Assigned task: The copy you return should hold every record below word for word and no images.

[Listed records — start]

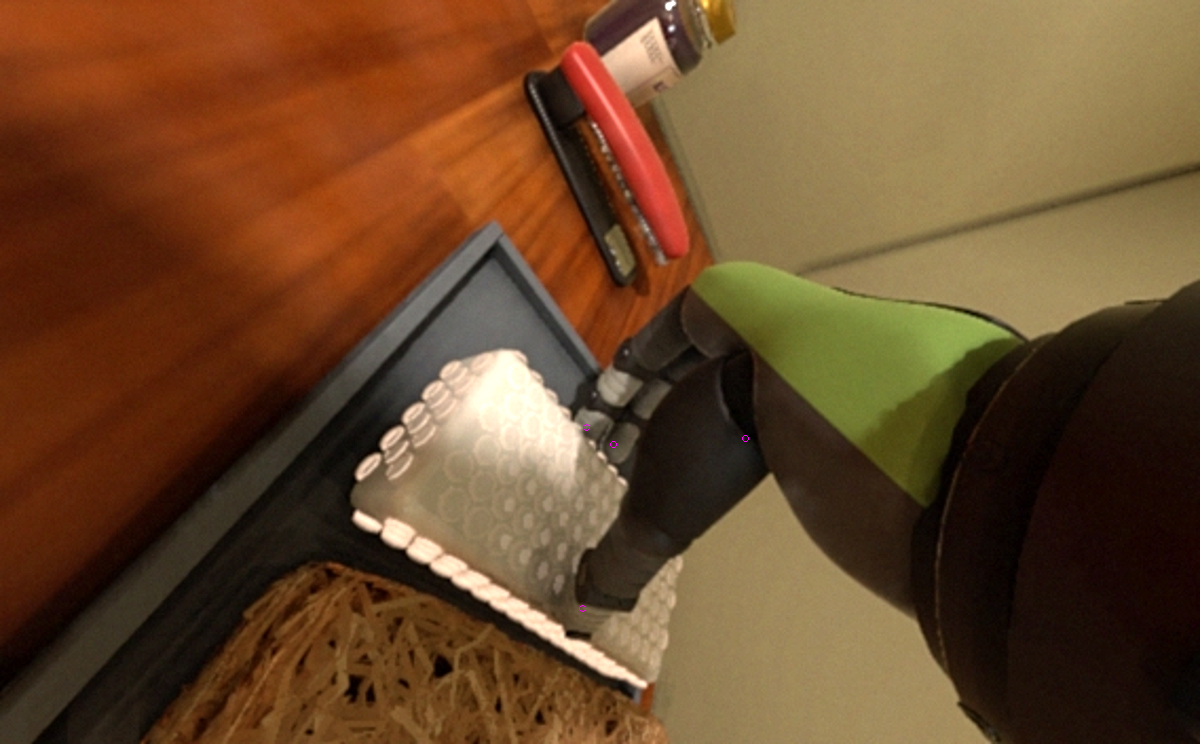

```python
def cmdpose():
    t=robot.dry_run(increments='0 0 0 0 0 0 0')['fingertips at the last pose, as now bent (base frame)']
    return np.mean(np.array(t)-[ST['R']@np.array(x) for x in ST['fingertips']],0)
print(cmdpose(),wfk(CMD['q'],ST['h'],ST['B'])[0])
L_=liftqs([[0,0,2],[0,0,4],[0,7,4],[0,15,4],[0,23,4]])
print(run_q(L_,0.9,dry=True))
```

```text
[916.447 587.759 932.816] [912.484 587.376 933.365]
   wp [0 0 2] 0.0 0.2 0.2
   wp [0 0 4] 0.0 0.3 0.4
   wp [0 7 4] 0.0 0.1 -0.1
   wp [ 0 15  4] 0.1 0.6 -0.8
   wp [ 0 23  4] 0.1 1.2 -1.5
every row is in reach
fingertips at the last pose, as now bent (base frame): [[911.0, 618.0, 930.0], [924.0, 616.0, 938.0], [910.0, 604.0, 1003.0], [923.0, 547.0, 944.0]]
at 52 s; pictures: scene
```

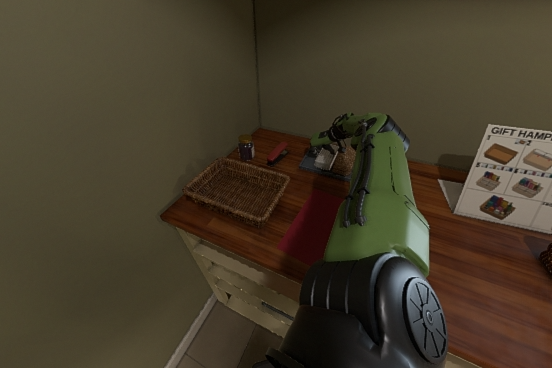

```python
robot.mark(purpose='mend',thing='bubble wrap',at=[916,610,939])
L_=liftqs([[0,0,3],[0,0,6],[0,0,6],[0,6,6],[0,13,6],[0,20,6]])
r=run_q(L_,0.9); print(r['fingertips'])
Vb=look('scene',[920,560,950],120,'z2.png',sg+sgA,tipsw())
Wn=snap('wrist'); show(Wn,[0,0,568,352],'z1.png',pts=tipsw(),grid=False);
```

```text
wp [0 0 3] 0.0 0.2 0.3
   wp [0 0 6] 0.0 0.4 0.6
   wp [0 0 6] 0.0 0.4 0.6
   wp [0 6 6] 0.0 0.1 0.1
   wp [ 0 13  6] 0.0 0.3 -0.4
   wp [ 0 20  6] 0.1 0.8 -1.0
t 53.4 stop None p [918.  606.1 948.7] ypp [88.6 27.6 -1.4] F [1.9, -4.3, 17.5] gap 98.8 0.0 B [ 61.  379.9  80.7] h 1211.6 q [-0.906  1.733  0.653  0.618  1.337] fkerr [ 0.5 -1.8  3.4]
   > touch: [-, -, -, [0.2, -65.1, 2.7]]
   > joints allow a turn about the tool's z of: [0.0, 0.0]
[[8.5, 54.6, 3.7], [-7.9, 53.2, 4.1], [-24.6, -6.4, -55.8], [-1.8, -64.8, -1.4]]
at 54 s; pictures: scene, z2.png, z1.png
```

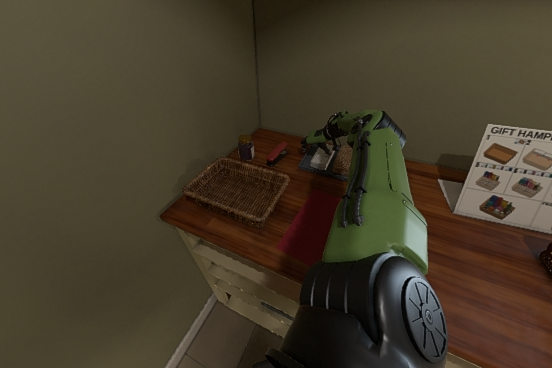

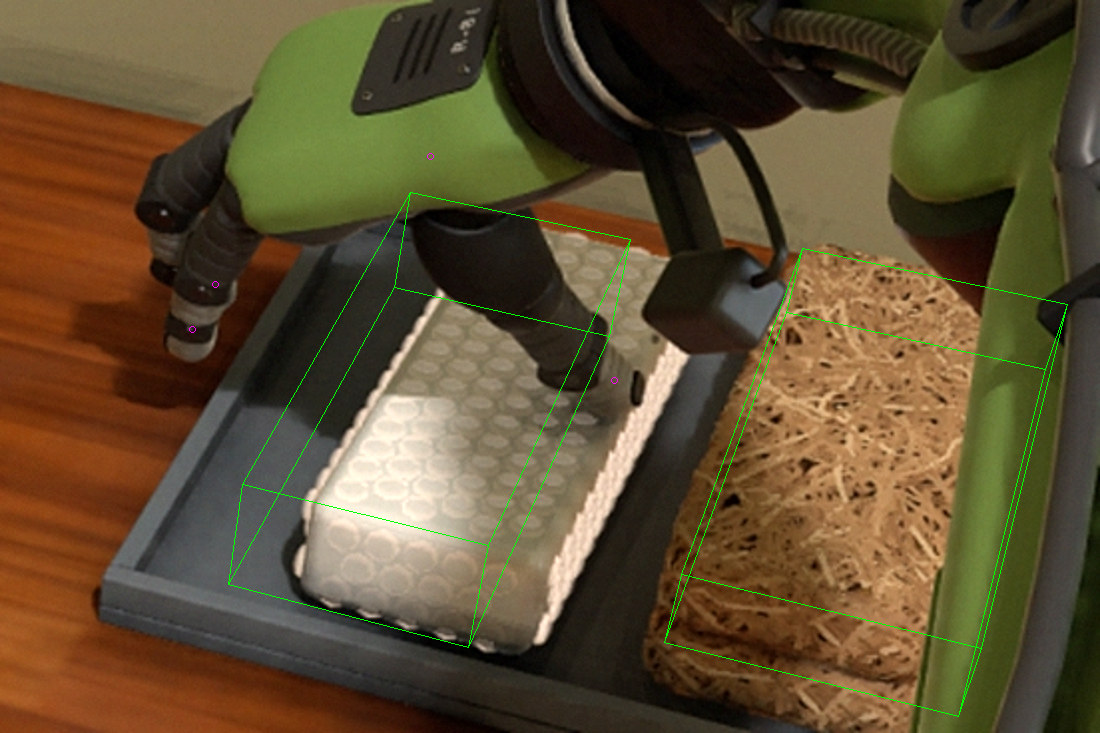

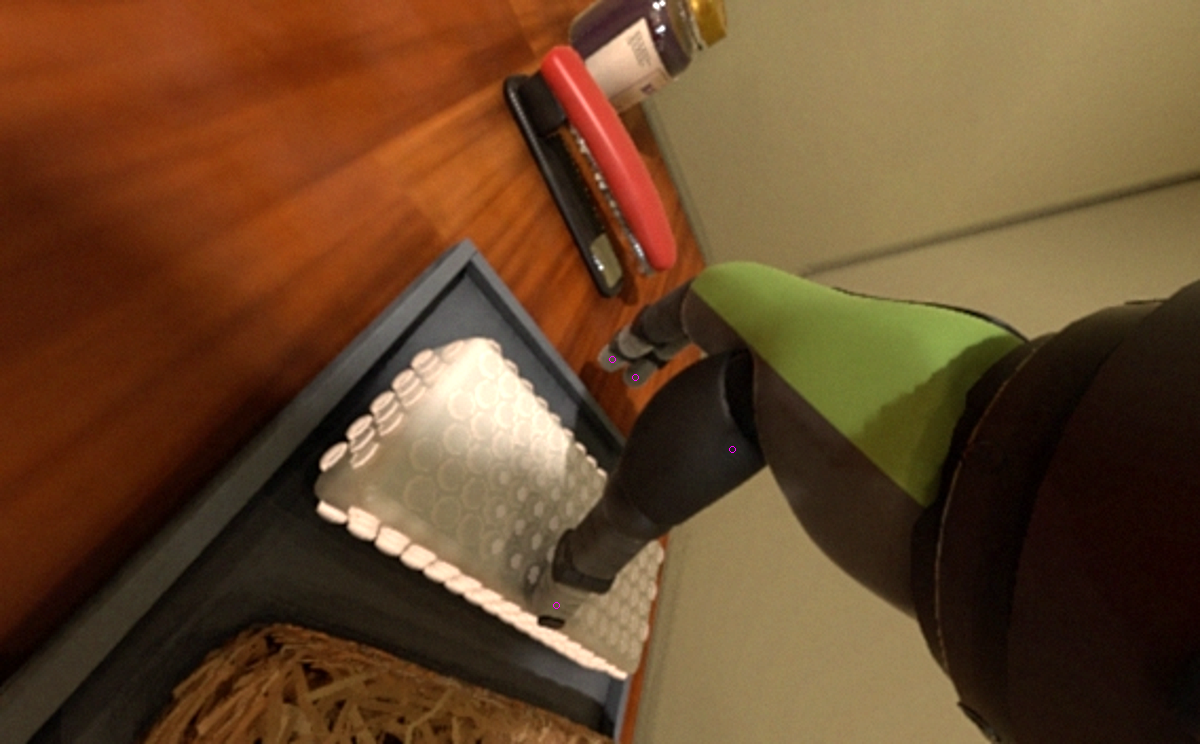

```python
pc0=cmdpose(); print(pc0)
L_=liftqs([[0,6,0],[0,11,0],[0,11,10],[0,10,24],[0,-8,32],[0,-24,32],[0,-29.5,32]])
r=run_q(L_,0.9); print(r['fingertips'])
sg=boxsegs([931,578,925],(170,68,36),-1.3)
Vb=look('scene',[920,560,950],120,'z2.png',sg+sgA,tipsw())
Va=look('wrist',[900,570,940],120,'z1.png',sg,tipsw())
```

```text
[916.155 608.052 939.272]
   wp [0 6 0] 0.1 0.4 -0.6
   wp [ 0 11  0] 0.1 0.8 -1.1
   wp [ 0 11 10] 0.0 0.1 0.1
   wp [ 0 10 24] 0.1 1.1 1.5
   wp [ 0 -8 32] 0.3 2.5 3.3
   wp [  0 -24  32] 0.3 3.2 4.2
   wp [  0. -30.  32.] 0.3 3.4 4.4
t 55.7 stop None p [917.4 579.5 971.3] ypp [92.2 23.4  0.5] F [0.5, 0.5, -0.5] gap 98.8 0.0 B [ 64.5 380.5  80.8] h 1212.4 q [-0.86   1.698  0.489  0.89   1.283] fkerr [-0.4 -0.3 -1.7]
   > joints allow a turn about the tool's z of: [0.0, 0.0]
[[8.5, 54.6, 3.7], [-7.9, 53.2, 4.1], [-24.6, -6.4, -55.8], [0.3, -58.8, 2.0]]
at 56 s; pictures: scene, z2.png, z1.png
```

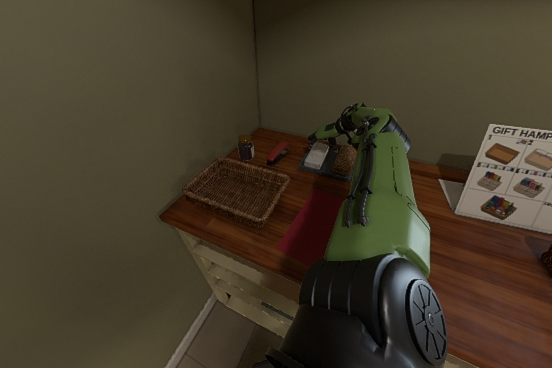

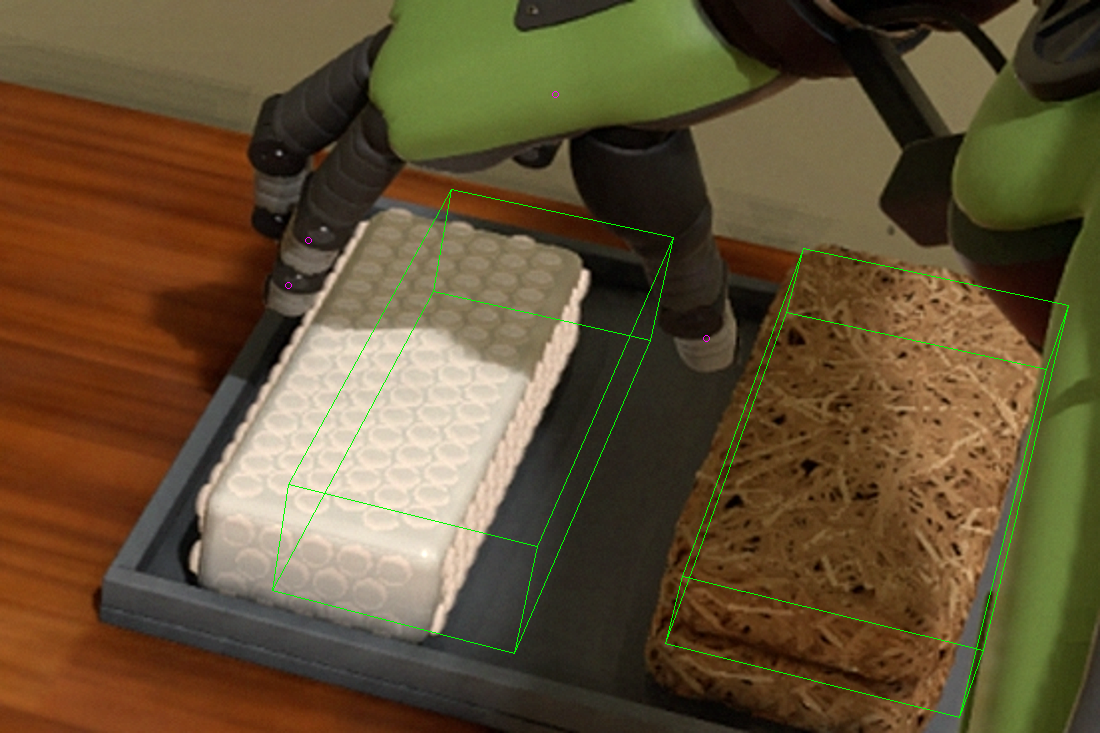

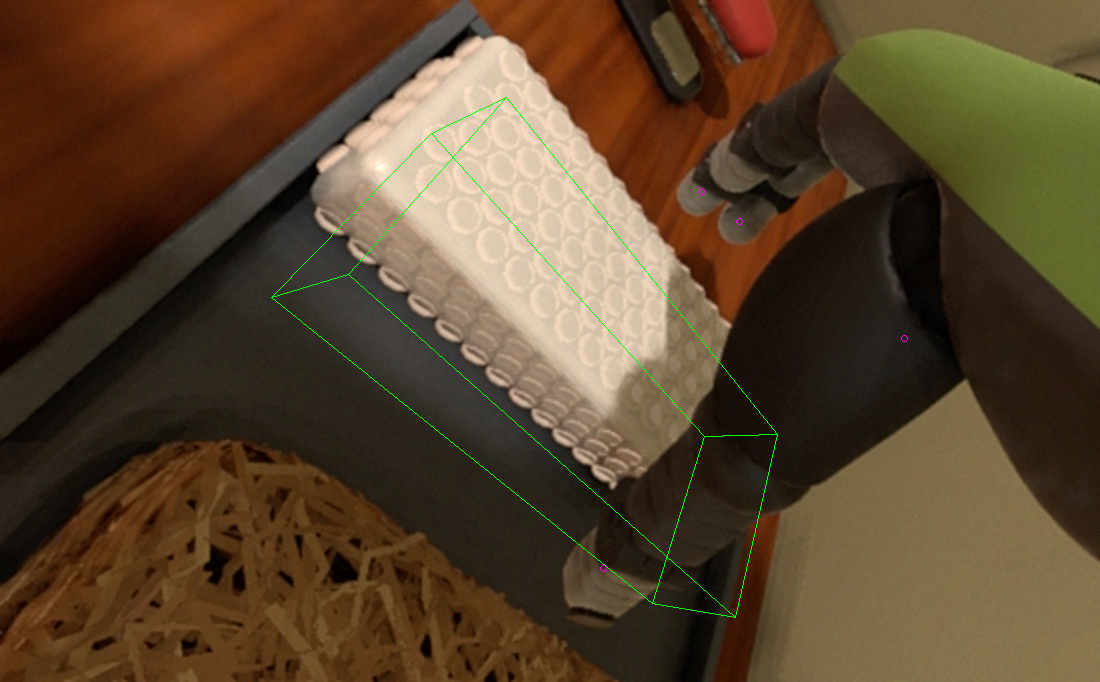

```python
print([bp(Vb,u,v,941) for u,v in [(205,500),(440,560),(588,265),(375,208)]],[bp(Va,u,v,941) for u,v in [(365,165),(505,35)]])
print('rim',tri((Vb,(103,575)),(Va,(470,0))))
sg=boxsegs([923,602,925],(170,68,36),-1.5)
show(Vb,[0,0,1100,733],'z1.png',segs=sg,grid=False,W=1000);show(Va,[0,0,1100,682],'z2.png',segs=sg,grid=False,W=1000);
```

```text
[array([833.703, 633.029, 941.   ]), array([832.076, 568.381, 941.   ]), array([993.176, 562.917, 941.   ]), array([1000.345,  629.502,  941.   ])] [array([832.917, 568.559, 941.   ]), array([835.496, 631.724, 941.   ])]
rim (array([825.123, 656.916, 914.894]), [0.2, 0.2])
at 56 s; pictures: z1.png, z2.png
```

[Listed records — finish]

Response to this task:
```python
def cmdpose():
    t=robot.dry_run(increments='0 0 0 0 0 0 0')['fingertips at the last pose, as now bent (base frame)']
    return np.mean(np.array(t)-[ST['R']@np.array(x) for x in ST['fingertips']],0)
print(cmdpose(),wfk(CMD['q'],ST['h'],ST['B'])[0])
L_=liftqs([[0,0,2],[0,0,4],[0,7,4],[0,15,4],[0,23,4]])
print(run_q(L_,0.9,dry=True))
```

```text
[916.447 587.759 932.816] [912.484 587.376 933.365]
   wp [0 0 2] 0.0 0.2 0.2
   wp [0 0 4] 0.0 0.3 0.4
   wp [0 7 4] 0.0 0.1 -0.1
   wp [ 0 15  4] 0.1 0.6 -0.8
   wp [ 0 23  4] 0.1 1.2 -1.5
every row is in reach
fingertips at the last pose, as now bent (base frame): [[911.0, 618.0, 930.0], [924.0, 616.0, 938.0], [910.0, 604.0, 1003.0], [923.0, 547.0, 944.0]]
at 52 s; pictures: scene
```


```python
robot.mark(purpose='mend',thing='bubble wrap',at=[916,610,939])
L_=liftqs([[0,0,3],[0,0,6],[0,0,6],[0,6,6],[0,13,6],[0,20,6]])
r=run_q(L_,0.9); print(r['fingertips'])
Vb=look('scene',[920,560,950],120,'z2.png',sg+sgA,tipsw())
Wn=snap('wrist'); show(Wn,[0,0,568,352],'z1.png',pts=tipsw(),grid=False);
```

```text
wp [0 0 3] 0.0 0.2 0.3
   wp [0 0 6] 0.0 0.4 0.6
   wp [0 0 6] 0.0 0.4 0.6
   wp [0 6 6] 0.0 0.1 0.1
   wp [ 0 13  6] 0.0 0.3 -0.4
   wp [ 0 20  6] 0.1 0.8 -1.0
t 53.4 stop None p [918.  606.1 948.7] ypp [88.6 27.6 -1.4] F [1.9, -4.3, 17.5] gap 98.8 0.0 B [ 61.  379.9  80.7] h 1211.6 q [-0.906  1.733  0.653  0.618  1.337] fkerr [ 0.5 -1.8  3.4]
   > touch: [-, -, -, [0.2, -65.1, 2.7]]
   > joints allow a turn about the tool's z of: [0.0, 0.0]
[[8.5, 54.6, 3.7], [-7.9, 53.2, 4.1], [-24.6, -6.4, -55.8], [-1.8, -64.8, -1.4]]
at 54 s; pictures: scene, z2.png, z1.png
```




```python
pc0=cmdpose(); print(pc0)
L_=liftqs([[0,6,0],[0,11,0],[0,11,10],[0,10,24],[0,-8,32],[0,-24,32],[0,-29.5,32]])
r=run_q(L_,0.9); print(r['fingertips'])
sg=boxsegs([931,578,925],(170,68,36),-1.3)
Vb=look('scene',[920,560,950],120,'z2.png',sg+sgA,tipsw())
Va=look('wrist',[900,570,940],120,'z1.png',sg,tipsw())
```

```text
[916.155 608.052 939.272]
   wp [0 6 0] 0.1 0.4 -0.6
   wp [ 0 11  0] 0.1 0.8 -1.1
   wp [ 0 11 10] 0.0 0.1 0.1
   wp [ 0 10 24] 0.1 1.1 1.5
   wp [ 0 -8 32] 0.3 2.5 3.3
   wp [  0 -24  32] 0.3 3.2 4.2
   wp [  0. -30.  32.] 0.3 3.4 4.4
t 55.7 stop None p [917.4 579.5 971.3] ypp [92.2 23.4  0.5] F [0.5, 0.5, -0.5] gap 98.8 0.0 B [ 64.5 380.5  80.8] h 1212.4 q [-0.86   1.698  0.489  0.89   1.283] fkerr [-0.4 -0.3 -1.7]
   > joints allow a turn about the tool's z of: [0.0, 0.0]
[[8.5, 54.6, 3.7], [-7.9, 53.2, 4.1], [-24.6, -6.4, -55.8], [0.3, -58.8, 2.0]]
at 56 s; pictures: scene, z2.png, z1.png
```




```python
print([bp(Vb,u,v,941) for u,v in [(205,500),(440,560),(588,265),(375,208)]],[bp(Va,u,v,941) for u,v in [(365,165),(505,35)]])
print('rim',tri((Vb,(103,575)),(Va,(470,0))))
sg=boxsegs([923,602,925],(170,68,36),-1.5)
show(Vb,[0,0,1100,733],'z1.png',segs=sg,grid=False,W=1000);show(Va,[0,0,1100,682],'z2.png',segs=sg,grid=False,W=1000);
```

```text
[array([833.703, 633.029, 941.   ]), array([832.076, 568.381, 941.   ]), array([993.176, 562.917, 941.   ]), array([1000.345,  629.502,  941.   ])] [array([832.917, 568.559, 941.   ]), array([835.496, 631.724, 941.   ])]
rim (array([825.123, 656.916, 914.894]), [0.2, 0.2])
at 56 s; pictures: z1.png, z2.png
```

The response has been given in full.